Thimm's Nursery’s glass-and-steel greenhouses in Albertson in the mid-1900s hardly...

Thimm's Nursery’s glass-and-steel greenhouses in Albertson in the mid-1900s hardly compare with today’s greenhouses, such as Hicks Nurseries in Westbury, pictured in 2020. The new ones are larger and built with steel pipe frames and plastic. Credit: Barry Sloan

In 1951, my family moved from a small Brooklyn apartment into a home on a new tract in Albertson that had been a potato farm. The hamlet wasn't even on the map, but that changed when the development was finished two years later. The Cape Cod houses were near Exit 28 on the Northern State Parkway and a Long Island Rail Road station, ideal for commuters.

When I was a kid, collecting bottles and bagging and carrying groceries to cars for pocket change was an acceptable source of income. But in 1952, as a Mineola High School sophomore, I needed “real cash.” After all, I had a black hand-me-down 1937 Chevrolet, and gas was 27 cents a gallon. The gas guzzler didn't leave much money for dates.

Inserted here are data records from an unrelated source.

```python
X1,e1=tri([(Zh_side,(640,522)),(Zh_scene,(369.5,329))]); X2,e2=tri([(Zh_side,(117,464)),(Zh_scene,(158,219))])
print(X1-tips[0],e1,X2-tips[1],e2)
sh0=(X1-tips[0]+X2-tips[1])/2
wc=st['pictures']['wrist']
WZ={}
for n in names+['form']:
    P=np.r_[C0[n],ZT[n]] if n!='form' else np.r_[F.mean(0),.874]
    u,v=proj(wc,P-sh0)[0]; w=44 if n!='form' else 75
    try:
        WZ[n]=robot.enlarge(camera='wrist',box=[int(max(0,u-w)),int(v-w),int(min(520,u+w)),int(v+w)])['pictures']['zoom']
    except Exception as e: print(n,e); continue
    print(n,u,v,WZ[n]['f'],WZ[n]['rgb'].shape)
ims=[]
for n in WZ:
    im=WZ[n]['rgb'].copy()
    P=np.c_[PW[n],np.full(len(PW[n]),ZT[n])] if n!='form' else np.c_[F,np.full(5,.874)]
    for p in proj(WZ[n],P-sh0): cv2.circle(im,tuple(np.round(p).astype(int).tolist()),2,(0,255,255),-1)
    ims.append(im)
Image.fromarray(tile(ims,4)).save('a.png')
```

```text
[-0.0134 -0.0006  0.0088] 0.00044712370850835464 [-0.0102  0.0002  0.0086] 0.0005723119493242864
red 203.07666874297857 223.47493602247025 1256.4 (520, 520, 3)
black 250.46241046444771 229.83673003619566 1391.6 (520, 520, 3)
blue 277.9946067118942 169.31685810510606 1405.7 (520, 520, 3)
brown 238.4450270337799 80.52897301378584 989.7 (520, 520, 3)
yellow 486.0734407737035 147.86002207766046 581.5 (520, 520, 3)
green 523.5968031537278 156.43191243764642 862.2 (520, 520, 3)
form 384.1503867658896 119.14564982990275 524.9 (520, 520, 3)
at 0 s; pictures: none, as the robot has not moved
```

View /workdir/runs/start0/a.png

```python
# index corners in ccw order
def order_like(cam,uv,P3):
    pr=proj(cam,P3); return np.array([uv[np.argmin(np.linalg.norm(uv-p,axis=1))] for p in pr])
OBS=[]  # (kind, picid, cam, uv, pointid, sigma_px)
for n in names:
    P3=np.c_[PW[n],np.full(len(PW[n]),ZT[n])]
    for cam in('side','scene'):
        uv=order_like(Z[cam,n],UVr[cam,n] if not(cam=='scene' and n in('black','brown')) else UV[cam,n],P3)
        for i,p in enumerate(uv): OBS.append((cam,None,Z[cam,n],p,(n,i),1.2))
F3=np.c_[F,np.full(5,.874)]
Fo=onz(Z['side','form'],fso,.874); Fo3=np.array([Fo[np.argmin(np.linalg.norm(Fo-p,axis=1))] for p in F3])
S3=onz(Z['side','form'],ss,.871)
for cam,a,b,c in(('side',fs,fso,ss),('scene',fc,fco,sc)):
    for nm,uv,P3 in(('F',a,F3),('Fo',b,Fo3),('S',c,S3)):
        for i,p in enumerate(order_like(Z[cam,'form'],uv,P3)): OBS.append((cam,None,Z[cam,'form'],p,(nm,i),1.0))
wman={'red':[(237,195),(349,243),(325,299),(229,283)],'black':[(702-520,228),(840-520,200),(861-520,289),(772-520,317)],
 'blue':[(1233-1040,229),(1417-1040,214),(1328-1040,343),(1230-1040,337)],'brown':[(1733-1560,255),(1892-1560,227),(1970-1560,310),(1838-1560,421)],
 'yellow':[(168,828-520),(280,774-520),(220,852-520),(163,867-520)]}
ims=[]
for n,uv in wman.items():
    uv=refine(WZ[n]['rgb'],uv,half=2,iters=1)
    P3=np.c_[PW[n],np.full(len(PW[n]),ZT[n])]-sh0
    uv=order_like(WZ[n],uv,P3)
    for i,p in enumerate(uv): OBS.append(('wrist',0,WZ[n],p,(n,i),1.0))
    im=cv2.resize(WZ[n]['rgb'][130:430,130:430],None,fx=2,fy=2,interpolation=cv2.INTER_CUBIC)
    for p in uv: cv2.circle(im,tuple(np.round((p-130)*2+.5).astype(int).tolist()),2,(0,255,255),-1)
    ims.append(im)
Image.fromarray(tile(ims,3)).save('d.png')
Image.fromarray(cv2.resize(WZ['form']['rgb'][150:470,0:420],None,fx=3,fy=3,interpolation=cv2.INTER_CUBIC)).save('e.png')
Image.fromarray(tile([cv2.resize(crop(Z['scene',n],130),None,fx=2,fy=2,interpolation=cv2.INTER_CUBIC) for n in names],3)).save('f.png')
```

My first real weekly paying job, at the hefty minimum wage of $1 an hour -- minus taxes -- was nearby in what we newcomers called “old Albertson.” It was down the hill on the west side of Willis Avenue -- Thimm's Nursery. “Mr. Thimm” had been there for years along with his several greenhouses, where he grew cut flowers for commercial florists all over Long Island and the five boroughs. I was one of two teenagers hired for the summer to help the aging owner . . . sterilize dirt. Thimm said that it lessened the threat of plant diseases and removed pests and weed seeds.

The all-glass and steel-frame greenhouses were large, about 10 feet wide, 30 to 40 feet long and 10 feet high. Two wooden planting tables ran the full length, separated by a center work aisle, underneath automatic sprinklers. The greenhouses remained hot all year, by oil heating in winter, and summer’s sunlight usually spiked the temperature to more than 100 degrees.

After each planting cycle, we “hired hands” dug a trench down the center of each table. There, we placed 6-foot sections of perforated terra-cotta pipe. One end was connected to a boiler that generated 180-degree steam that was pushed through the tube’s entire length for about 24 hours.

After the first-day steaming process, we immediately removed all the hot soil and mixed it with the remaining soil in the planting table and re-covered the tube and sterilized it again for yet another 24 hours. All this raised the greenhouse temperature to more than 120 degrees -- a hard way to sweat off one’s weight. When done, we uncovered and removed the tubes, leveled the dirt into beds and moved on to the next greenhouse. When the dirt sufficiently cooled, nursery workers would start planting crop seedlings from other greenhouses.

We weren’t always sterilizing dirt, though. Thimm taught us a trick that kept us busy the rest of the summer – custom-coloring carnations. He grew greenhouses full of carnations, some pink, but most were white. The white ones were customized to any color to satisfy the whims of young brides, catering halls or holiday needs. For July Fourth, we had heavy demand for blue, and green for St. Patrick’s Day, etc. For the Fourth, we placed the cut white carnations in buckets of blue water, and by the next day, they had absorbed enough coloring to turn blue. The longer in the colored water, the bluer they got. We could create any color by mixing them with Thimm’s water-soluble dyes. At home, I learned that I could use the trick with white dahlias and mums, too.

That was the summer I learned how hard some people had to work for minimum wage.

Reader Orlando T. Maione lives in Stony Brook.